Canonical URLs (Plain-English Explanation)

What you’ll learn

By the end of this lesson, you’ll understand:

What a canonical URL is
Why canonical URLs exist
When you need to worry about them — and when you don’t

What a canonical URL is

A canonical URL tells search engines:

“This is the main version of this page.”

It’s used when:

  • Multiple URLs show very similar content
  • You want to avoid confusion about which version should rank

Canonical URLs help search engines choose the correct page, not penalise duplicates.

Why canonical URLs matter

Without canonicals, search engines may:

  • Split signals across similar pages
  • Index the “wrong” version
  • Treat pages as duplicates unintentionally

Canonicals help consolidate understanding.

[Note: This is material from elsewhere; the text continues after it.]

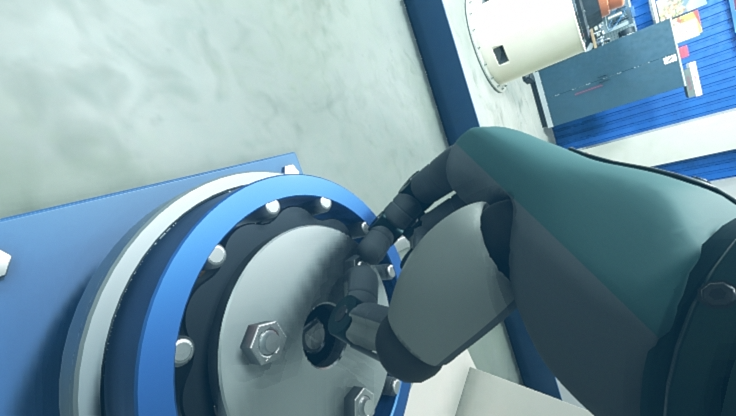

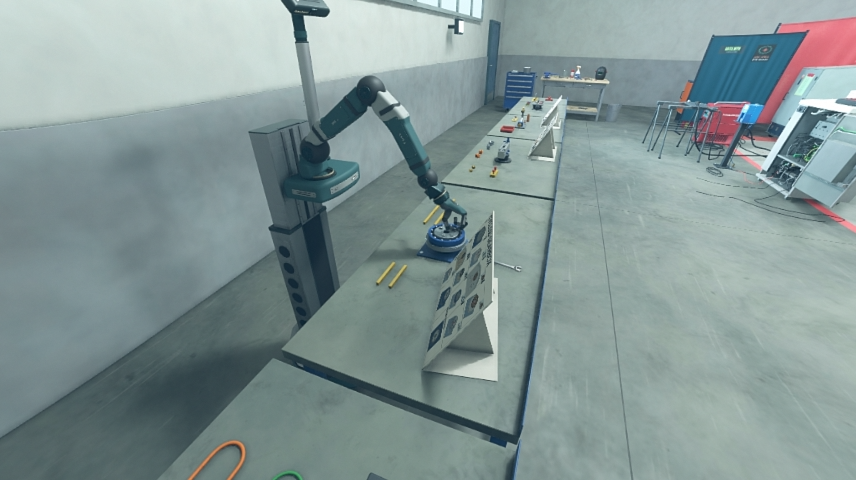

Common situations where canonicals are used

Canonical URLs are often relevant when:

  • The same content appears under multiple URLs
  • Pages can be accessed with tracking parameters
  • Filtered views generate multiple URLs
  • CMSs create alternative paths to the same content

In many modern CMSs, canonical URLs are handled automatically.

When you probably don’t need to worry

As a site owner or editor, you usually don’t need to manually manage canonicals if:

  • Your CMS sets them automatically
  • You’re not creating duplicate pages intentionally
  • Each page has a clear, unique purpose

Over-managing canonicals can create more problems than it solves.

What not to do

Avoid:

  • Setting canonicals without understanding why
  • Pointing canonicals to unrelated pages
  • Using canonicals to “hide” poor content

Canonicals clarify relationships — they don’t fix weak pages.

A helpful mindset

Think of canonicals as:

A label saying “this is the original copy.”

If there’s only one copy, the label usually isn’t needed.